The ongoing release of the “Twitter Files” has revealed a toxic partnership between Big Tech companies and the United States government to suppress information throughout the COVID-19 pandemic and the 2020 presidential election cycle.
This unholy relationship goes beyond basic partisanship. Conservatives have every reason to be outraged over how Twitter suppressed information with regards to the Hunter Biden laptop story. However, revelations from David Zweig on December 26, 2022 showed that even the Trump administration was holding weekly calls with Google, Facebook, Microsoft, and Twitter to fight so-called “misinformation” on their platforms.
Zweig’s latest report showed how the current Biden administration is maintaining its pressure on Big Tech companies to suppress information from people who dare challenge conventional narratives. What we’re seeing here is Washington DC’s full-fledged assault on the right to free speech, which both parties and the unaccountable bureaucracy have facilitated.
Even worse, is the overall number of government actors involved. Journalist Matt Taibbi gave us all quite the Christmas present in his release of a series of emails showing that the State Department and “Other Government Agencies” — aka the CIA — were also involved in getting Twitter to censor and surveil content.
This is only the tip of the iceberg of the collusion between Big Tech platforms and the intelligence community.
Well-documented reports from the Daily Mail and Mint Press revealed that former members of the US intelligence community hold key positions within social media giants. Additionally, government agencies were able to pay social media platforms hefty amounts of money for “staff work” that was reportedly for agency requests. While there is no evidence of direct orders coming from the top, government agencies were able to place sufficient pressure on Twitter and other sites to censor certain information on their platforms. This allowed social media giants to bottle up legitimate speech that went against the DC regime narrative, while also crafting a regime-friendly account of events.

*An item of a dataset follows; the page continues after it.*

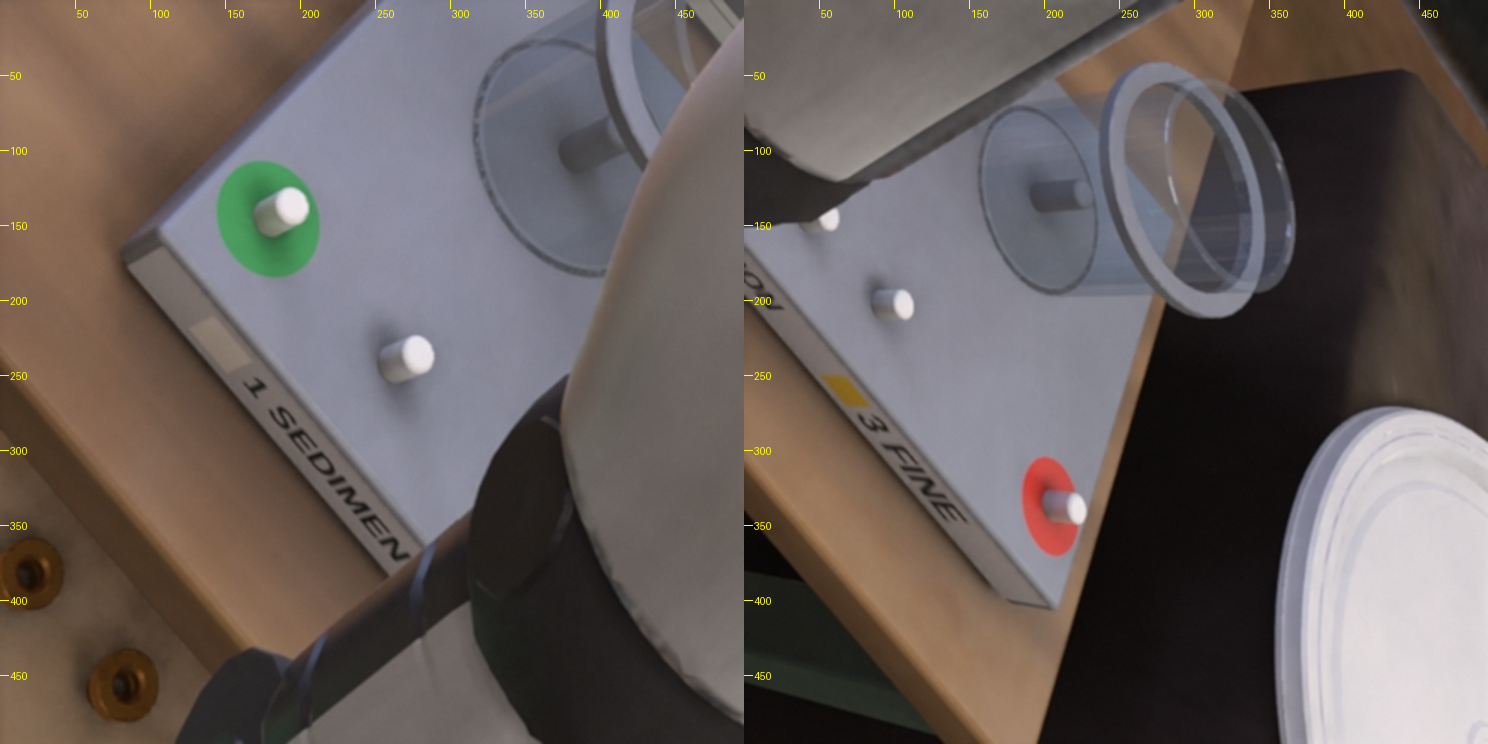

The Twitter Files clearly showed the FBI played an outsized role in pressuring Twitter to do its bidding. The question is: Did other government agencies follow in the FBI’s footsteps and extend their efforts to other platforms?
Thus far, we can only speculate about the degree of US administrative state involvement in social media censorship. However, the Twitter Files revelations may only scratch the surface as to how far this censorship goes.
As a private company Twitter has every right to publish whatever content it wants. However, government agencies — be they the FBI, Department of Homeland Security, the CIA, or Centers of Disease Control — don’t have the right to suppress that content. There’s that special concept of free speech enshrined in the First Amendment which prevents the federal government and its bureaucratic appendages from stifling speech. Annoying as the First Amendment may sound to the Feds, it’s still the law of the land.
The Twitter Files have been a godsend in exposing the rot festering in many government agencies. However, this is only an appetizer. The FBI and its alphabet agency counterparts refuse so far to provide the main course — their correspondence with social media companies or internal communications regarding social media censorship — for obvious reasons.
Make no mistake, any form of government interference that stifles a citizen’s ability to speak and have access to differing perspectives is a flagrant violation of the First Amendment. It’s going to take congressional pressure for these agencies to start fessing up to their anti-First Amendment behavior. These agencies simply won’t give up this information on their own volition.
A Congress worth its salt would investigate the depth of this collaboration to find out if other government agencies pressed Twitter and other social media giants to censor legitimate speech. Americans have every reason to suspect that the FBI-Twitter partnership was merely the tip of the iceberg as far as this collaboration was concerned.
For a country that extols the virtues of the First Amendment, such collusion between government agencies and Big Tech platforms is unacceptable. Government agencies and their functionaries who violated the First Amendment must be singled out and held to account if we want to preserve any semblance of free speech in America.